Just as every reduction to greater subtlety of calm and single minded attention has been an increase in peacefulness and freedom from conditions and qualities so too the completion of that direction of your effort will prove to lead to the most superior state, a state entirely free from all conditions and all qualities of relating to or knowing those conditions.

However, despite the fact that you will be entirely aware of the superiority of the complete absence of all conditions you will soon discover that you have no choice but to return to the diversity and multiplicity of conditions which arise and pass from day to day. Knowing how superior a state free of conditions is, you will naturally be wondering, "why do I bother to return to conditions at all?" You will know what freedom from conditions is like but you will not know how to maintain a freedom from conditions. So it is that again the concentration must be put to work investigating the conditions.

Because the mind is strong and flexible and established in single minded attention it is now most well suited to examine conditions one after another very directly. It is possible to restrain the mind from simply wandering aimlessly in conditions and it is possible to restrain the mind from getting more deeply involved in conditions. These are all only conditions, the mind now knows this, and it is not so fooled by the diverse and multiple display of ever changing conditions. It is now possible to examine the conditions and discover what it is about your own attitudes, the qualities of mind together with feelings and thoughts known to mind, which bind you to dependence upon those conditions. As you investigate this and form an ever more full understanding you will eventually make full your understanding about all of these conditions and you will know that your desire for these conditions is the cause for more conditions to arise. The more that you examine, the more disillusioned you will become with all of the conditions, one after the next, until you can entirely take them or leave them. You will decreasingly be interested in pulling at or pushing at conditions and they will simply arise, persist and pass away and you will sort of shrug them off as mere conditions which have no hold. Known and understood conditions will no longer move the mind.

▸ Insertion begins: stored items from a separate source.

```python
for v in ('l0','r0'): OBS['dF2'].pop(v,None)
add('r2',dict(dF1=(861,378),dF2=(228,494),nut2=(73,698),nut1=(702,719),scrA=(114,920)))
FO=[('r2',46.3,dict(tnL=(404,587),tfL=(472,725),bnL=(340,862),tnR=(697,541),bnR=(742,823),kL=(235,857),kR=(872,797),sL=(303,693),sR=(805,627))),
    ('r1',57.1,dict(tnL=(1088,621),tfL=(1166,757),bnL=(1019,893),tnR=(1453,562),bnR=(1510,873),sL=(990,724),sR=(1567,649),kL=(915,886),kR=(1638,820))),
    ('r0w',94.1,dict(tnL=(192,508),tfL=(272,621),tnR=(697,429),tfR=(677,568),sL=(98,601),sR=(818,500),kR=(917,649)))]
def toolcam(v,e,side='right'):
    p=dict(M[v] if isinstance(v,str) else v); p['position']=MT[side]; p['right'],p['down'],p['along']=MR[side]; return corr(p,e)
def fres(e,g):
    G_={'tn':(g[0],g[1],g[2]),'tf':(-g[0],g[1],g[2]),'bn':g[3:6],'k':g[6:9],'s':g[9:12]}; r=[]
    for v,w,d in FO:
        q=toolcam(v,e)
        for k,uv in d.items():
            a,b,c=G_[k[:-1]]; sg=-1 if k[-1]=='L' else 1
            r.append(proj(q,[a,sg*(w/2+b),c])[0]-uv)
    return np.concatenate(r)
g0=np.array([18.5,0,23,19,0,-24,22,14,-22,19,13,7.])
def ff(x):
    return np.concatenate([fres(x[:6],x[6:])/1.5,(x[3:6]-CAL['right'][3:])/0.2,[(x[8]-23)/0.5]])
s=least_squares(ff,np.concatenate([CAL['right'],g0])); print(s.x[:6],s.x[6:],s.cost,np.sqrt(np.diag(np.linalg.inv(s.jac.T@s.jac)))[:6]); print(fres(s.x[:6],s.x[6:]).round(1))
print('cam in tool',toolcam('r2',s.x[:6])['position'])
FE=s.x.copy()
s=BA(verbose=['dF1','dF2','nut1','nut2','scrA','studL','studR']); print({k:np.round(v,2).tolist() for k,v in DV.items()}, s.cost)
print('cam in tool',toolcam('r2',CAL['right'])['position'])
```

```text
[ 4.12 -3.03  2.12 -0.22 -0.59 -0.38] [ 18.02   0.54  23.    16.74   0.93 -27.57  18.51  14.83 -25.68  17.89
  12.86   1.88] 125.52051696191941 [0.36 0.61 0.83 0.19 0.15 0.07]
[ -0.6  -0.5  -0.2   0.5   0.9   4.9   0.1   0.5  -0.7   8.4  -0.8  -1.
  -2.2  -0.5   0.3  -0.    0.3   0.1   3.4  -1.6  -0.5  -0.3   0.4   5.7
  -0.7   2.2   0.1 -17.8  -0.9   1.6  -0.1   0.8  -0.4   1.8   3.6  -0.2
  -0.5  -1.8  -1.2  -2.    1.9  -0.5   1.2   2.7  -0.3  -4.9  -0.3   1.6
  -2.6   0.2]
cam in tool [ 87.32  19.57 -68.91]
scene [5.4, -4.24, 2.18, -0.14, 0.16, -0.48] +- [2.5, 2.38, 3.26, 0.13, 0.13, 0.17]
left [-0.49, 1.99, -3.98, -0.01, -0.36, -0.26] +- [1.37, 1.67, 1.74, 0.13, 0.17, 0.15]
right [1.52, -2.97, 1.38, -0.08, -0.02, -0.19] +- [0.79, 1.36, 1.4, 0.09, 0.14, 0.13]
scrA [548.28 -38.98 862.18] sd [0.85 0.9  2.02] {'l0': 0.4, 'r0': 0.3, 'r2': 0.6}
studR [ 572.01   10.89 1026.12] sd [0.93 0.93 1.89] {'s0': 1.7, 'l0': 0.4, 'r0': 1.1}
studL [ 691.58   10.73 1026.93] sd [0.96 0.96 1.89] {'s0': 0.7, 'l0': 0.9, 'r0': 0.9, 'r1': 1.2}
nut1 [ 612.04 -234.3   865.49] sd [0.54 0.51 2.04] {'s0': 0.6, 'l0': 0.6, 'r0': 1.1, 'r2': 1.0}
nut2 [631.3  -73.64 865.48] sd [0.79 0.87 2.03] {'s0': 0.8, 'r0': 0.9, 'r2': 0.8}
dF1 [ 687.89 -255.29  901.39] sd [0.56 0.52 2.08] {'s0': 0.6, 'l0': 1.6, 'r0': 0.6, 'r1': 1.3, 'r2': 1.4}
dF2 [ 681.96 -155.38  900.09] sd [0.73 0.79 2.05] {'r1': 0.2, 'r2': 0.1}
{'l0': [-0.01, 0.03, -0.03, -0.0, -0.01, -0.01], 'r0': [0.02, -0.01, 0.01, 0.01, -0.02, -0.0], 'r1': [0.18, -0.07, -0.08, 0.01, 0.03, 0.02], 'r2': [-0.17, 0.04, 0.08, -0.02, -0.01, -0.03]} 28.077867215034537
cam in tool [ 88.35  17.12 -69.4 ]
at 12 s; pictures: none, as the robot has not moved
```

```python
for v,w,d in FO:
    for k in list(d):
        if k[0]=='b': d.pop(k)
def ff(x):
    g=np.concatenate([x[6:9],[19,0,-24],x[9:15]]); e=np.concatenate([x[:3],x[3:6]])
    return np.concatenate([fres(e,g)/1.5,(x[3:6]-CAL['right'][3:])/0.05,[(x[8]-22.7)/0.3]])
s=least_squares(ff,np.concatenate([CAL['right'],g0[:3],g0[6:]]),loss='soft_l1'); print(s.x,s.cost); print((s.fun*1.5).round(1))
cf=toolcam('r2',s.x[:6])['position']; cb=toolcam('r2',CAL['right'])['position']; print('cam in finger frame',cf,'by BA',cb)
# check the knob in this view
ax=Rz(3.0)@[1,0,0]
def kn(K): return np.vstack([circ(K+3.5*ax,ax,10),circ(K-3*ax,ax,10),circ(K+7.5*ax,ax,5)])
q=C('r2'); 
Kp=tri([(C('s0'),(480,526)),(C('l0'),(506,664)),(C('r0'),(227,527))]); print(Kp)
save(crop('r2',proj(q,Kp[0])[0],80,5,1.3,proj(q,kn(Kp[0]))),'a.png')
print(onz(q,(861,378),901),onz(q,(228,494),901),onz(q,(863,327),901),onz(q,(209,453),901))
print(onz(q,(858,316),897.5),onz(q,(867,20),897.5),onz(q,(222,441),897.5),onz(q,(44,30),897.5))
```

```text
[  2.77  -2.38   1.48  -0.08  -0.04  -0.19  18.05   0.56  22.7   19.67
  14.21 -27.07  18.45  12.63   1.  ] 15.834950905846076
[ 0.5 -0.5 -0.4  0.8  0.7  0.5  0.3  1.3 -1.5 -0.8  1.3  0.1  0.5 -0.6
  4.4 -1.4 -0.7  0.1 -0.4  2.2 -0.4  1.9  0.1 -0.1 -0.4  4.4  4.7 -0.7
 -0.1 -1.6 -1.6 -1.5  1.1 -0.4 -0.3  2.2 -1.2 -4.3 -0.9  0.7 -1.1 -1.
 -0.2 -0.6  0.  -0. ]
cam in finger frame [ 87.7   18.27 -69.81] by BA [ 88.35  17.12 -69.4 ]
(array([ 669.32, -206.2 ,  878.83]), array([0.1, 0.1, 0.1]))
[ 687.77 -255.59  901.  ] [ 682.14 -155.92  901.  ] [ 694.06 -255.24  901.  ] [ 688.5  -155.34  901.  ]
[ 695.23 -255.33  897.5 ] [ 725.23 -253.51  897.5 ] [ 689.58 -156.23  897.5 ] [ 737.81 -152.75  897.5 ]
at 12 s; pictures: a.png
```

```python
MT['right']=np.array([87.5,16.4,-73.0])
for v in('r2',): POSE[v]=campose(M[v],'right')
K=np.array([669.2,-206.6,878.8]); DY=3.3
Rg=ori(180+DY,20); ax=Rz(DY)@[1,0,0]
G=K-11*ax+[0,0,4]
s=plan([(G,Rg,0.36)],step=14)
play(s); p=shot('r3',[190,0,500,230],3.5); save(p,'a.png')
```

When you have entirely exhausted this hold that conditions have upon you, then you will be fully free; fully free from conditions, fully understanding of conditions and the master of conditions. Nothing can then further prevent your easily abiding in the highest peace of complete freedom from conditions. At this point you will have completed the work of concentration, completed the work of insight and understanding, won your freedom, laid down the burden of conditions and the burden of working to free yourself from conditions, you will be at complete peace with the presence of any and all things and you will be at complete peace with the complete absence of any and all things and you will understand what is what. You will be fully awake.